On notera plus particulièrement les points suivants :
- Scolarisation de tous les enfants, filles et garçons : de 2002 à 2008, le nombre d'enfants scolarisés dans les pays FTI en Afrique a progressé de 50 %, et celui des enfants scolarisés dans les pays FTI au plan mondial a augmenté de 19 millions.
- Amélioration des taux d'achèvement scolaire : 27 pays FTI (sur 43) ont réalisé ou sont près de réaliser l'objectif de parité des sexes en matière d'achèvement du cycle primaire.
- Les filles comblent leur retard : en Afrique, le pourcentage de filles parmi les nouveaux inscrits atteint le chiffre remarquable de 62 %. Les filles représentent 54 % des enfants nouvellement scolarisés à l'échelle mondiale, ce qui montre qu'elles rattrapent enfin leur retard par rapport aux garçons. En 2008, plus des deux tiers d'entre elles ont achevé le cycle primaire dans l'ensemble des pays FTI, contre 56 % seulement en 2002. La FTI-EPT est déterminée à diminuer encore leur taux d'abandon scolaire.
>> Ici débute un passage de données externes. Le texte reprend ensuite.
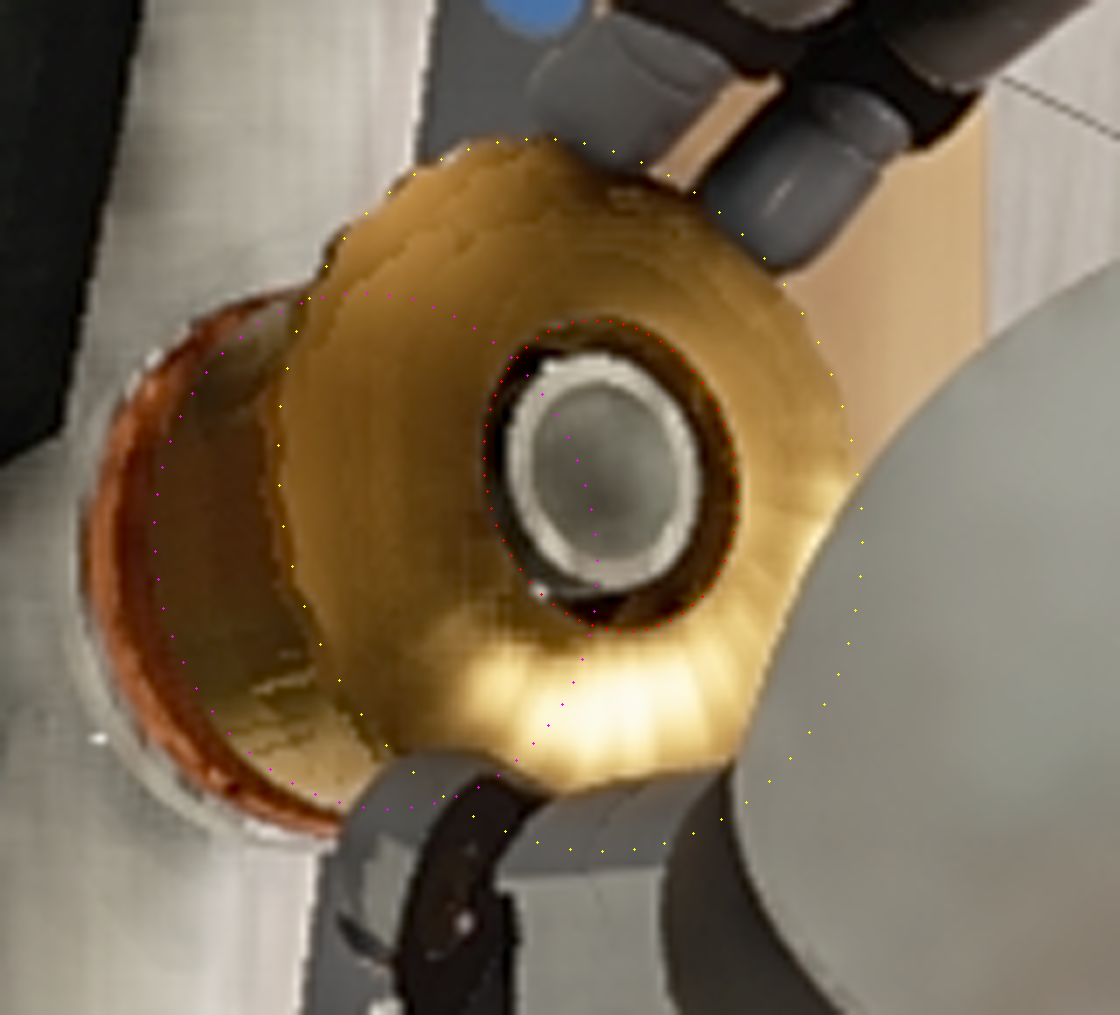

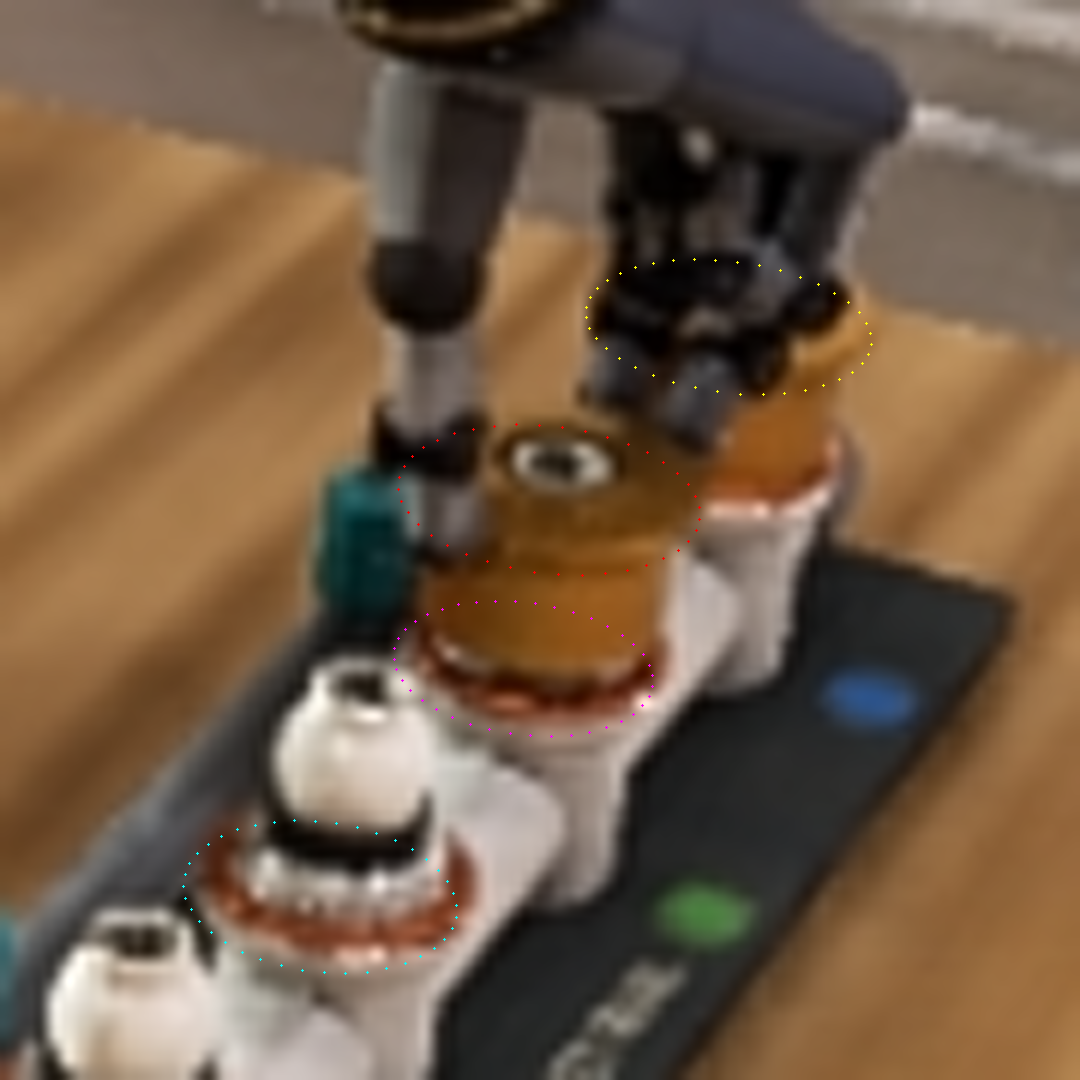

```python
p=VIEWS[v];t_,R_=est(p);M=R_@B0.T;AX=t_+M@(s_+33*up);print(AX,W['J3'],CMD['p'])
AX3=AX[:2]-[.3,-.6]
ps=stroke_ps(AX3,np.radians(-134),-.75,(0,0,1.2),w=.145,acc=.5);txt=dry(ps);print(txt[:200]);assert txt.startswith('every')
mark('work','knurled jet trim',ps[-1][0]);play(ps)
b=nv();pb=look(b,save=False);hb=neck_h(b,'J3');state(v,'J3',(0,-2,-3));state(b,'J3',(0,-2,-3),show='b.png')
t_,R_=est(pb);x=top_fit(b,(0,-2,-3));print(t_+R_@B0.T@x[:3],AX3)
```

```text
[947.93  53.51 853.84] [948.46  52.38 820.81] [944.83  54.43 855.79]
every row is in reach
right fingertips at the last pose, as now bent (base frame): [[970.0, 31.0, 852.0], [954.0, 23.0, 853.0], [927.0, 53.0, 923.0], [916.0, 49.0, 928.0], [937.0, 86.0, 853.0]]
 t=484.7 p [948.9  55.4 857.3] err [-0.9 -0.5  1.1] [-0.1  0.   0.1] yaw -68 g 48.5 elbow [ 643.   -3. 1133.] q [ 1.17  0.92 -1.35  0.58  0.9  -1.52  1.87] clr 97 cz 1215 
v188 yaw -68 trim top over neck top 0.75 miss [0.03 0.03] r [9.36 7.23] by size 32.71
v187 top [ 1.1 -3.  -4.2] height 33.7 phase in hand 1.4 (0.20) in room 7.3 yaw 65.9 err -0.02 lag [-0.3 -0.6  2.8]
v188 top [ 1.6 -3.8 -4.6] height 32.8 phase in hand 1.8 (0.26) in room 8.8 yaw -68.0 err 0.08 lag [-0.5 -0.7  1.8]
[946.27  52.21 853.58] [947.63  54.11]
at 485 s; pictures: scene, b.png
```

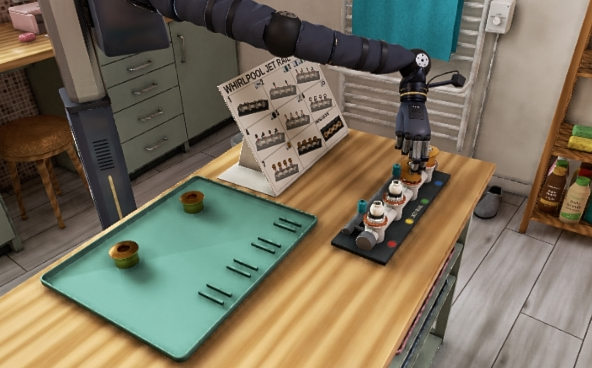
- Favoriser l'harmonisation et l'efficacité de l'aide : la FTI veille à l'harmonisation et à l'efficacité de l'aide, le pays partenaire assurant le pilotage du programme. L'OCDE et les Nations Unies ont salué en elle un excellent modèle de coordination des bailleurs de fonds et de collaboration.
- Quels sont les liens entre la FTI-EPT et les objectifs du Millénaire pour le développement et l'Éducation pour tous ?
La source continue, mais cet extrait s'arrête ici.